BBC
The ex-boss of US insurance giant AIG, Maurice Greenberg, gave his wife more than $2bn (£1.2bn) of his shares in the company days before stepping down.
The stock transfer was recorded in a document filed with the US Securities and Exchange Commission (SEC).
The US regulator is investigating alleged fraud in a suspect deal between American International Group and reinsurance firm General Re.
Mr Greenberg quit as chief executive of AIG in the wake of the scandal.
The transfer of company stock to Mr Greenberg's wife Corinne "represents a gift of 41.399 million shares", according to the document filed with the SEC by AIG.

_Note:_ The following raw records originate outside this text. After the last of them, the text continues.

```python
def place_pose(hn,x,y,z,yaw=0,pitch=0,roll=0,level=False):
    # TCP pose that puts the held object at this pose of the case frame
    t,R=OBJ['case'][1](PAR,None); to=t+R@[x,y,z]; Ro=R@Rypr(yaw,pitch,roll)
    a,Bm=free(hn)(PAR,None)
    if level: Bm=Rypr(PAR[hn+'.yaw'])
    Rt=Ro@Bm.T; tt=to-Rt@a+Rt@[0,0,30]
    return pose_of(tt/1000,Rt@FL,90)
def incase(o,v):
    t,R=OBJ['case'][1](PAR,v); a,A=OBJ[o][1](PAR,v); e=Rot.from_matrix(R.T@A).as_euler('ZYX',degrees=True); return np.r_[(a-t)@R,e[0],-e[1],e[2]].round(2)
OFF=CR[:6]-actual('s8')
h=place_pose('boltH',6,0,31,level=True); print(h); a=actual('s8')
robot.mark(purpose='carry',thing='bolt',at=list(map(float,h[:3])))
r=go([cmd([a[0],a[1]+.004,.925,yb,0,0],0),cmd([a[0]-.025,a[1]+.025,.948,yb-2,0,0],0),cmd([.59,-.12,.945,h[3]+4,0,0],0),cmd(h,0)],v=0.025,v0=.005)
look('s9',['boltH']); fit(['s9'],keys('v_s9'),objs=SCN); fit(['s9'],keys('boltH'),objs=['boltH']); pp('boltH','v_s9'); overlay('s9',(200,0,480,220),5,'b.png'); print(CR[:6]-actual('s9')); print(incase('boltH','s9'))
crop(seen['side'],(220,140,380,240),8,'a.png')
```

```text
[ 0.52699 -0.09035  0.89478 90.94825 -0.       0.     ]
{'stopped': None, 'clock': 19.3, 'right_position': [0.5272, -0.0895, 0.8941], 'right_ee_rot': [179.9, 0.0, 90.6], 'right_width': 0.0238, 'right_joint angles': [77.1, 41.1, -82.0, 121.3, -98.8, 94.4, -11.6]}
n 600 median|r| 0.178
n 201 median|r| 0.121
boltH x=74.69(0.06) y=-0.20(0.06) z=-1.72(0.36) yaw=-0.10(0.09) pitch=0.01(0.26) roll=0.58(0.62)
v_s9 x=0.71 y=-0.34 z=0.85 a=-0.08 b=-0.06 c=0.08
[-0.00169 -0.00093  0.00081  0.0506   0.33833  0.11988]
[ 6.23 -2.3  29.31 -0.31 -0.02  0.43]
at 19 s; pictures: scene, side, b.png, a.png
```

AIG's stock closed at $53.20 on Tuesday, valuing the gift at $2.2bn.
Mr Greenberg retained 1.95 million shares after the transfer on 11 March, according to the document. He stepped down from AIG on 14 March, after almost 38 years at the helm.
News of the stock gift came after Mr Greenberg, 79, appeared before regulators investigating fraud claims at AIG.
He chose not to answer questions from both the SEC and New York State Attorney General Eliot Spitzer during a 45 minute meeting, on Tuesday.
AIG is accused of improperly recording a deal with General Re, in 2000, to falsely boost its accounts.
General Re, a unit of billionaire investor Warren Buffett's Berkshire Hathaway holding company, is not under investigation.
However, Mr Buffett was interviewed as a witness by Mr Spitzer and the SEC on Monday.
Last month, AIG admitted for the first time that it had discovered improper documentation connected to the transaction.